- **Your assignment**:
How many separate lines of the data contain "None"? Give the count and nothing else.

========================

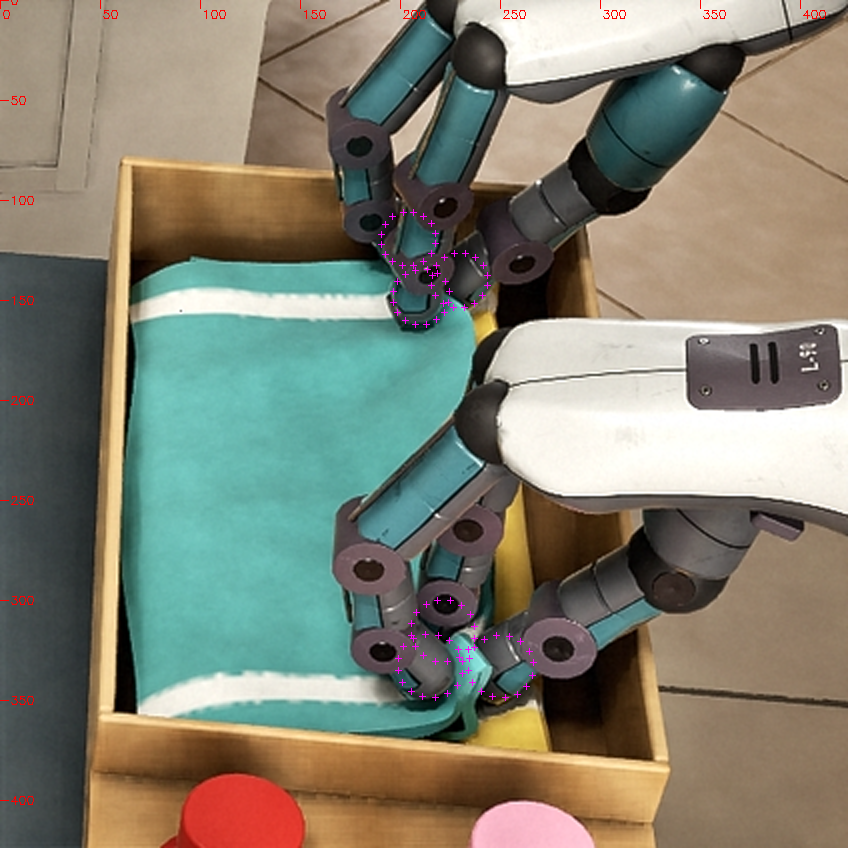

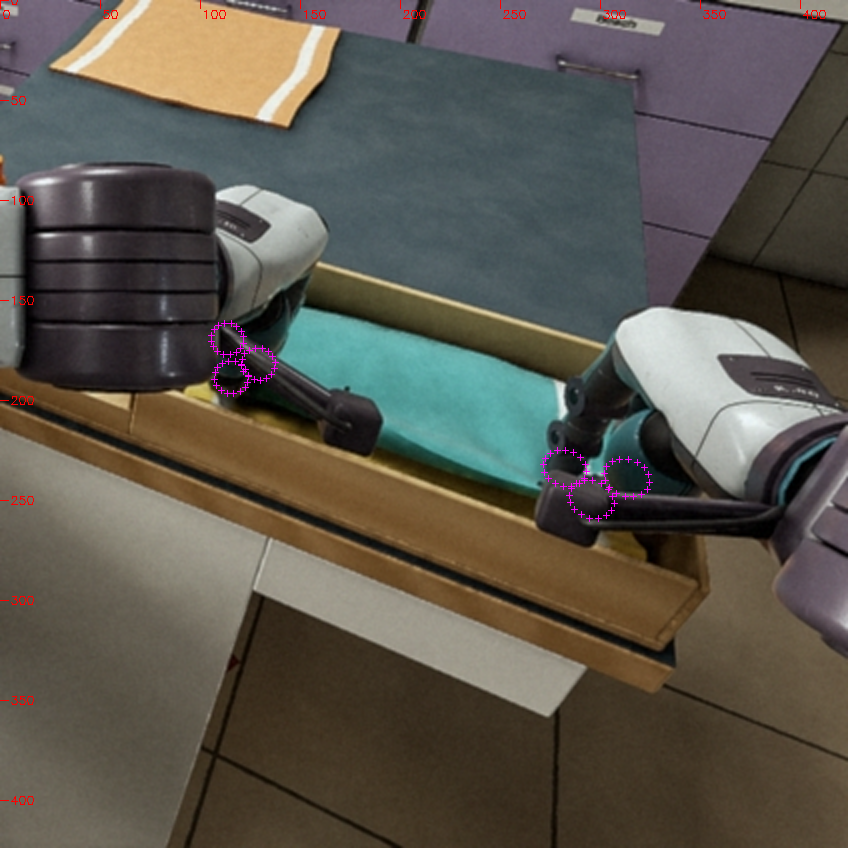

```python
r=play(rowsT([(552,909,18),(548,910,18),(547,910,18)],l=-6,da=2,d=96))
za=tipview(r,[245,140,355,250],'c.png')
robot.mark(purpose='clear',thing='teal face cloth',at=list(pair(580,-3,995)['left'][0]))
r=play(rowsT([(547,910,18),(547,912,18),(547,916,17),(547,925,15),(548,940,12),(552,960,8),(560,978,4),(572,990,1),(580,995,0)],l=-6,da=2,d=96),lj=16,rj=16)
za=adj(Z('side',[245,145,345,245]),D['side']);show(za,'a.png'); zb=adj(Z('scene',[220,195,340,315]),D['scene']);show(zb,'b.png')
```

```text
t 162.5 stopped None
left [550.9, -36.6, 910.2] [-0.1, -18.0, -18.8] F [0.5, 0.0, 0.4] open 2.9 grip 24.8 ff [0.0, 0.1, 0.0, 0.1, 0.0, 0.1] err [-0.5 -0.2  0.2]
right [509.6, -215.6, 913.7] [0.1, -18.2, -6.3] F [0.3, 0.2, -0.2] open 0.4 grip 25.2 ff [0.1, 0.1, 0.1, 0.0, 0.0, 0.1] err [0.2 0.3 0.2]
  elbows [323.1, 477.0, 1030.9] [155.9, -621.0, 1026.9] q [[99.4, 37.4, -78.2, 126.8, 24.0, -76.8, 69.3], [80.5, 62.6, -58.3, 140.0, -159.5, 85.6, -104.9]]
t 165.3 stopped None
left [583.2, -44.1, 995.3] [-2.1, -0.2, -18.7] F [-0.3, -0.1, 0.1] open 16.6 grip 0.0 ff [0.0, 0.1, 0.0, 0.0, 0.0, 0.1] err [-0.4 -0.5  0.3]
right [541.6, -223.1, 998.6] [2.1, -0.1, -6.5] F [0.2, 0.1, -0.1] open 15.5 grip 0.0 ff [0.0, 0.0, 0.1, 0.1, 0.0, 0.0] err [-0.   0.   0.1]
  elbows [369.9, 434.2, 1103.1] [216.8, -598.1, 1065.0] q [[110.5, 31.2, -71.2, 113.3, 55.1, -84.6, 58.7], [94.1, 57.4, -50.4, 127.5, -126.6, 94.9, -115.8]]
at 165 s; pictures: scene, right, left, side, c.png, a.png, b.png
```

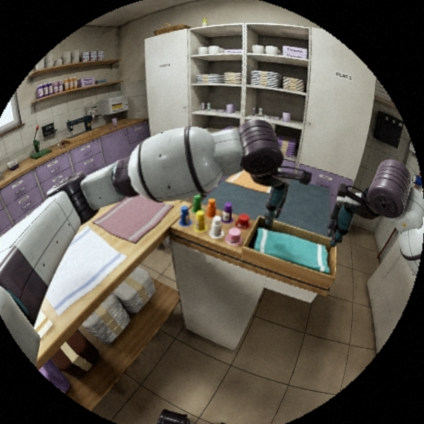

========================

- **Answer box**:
2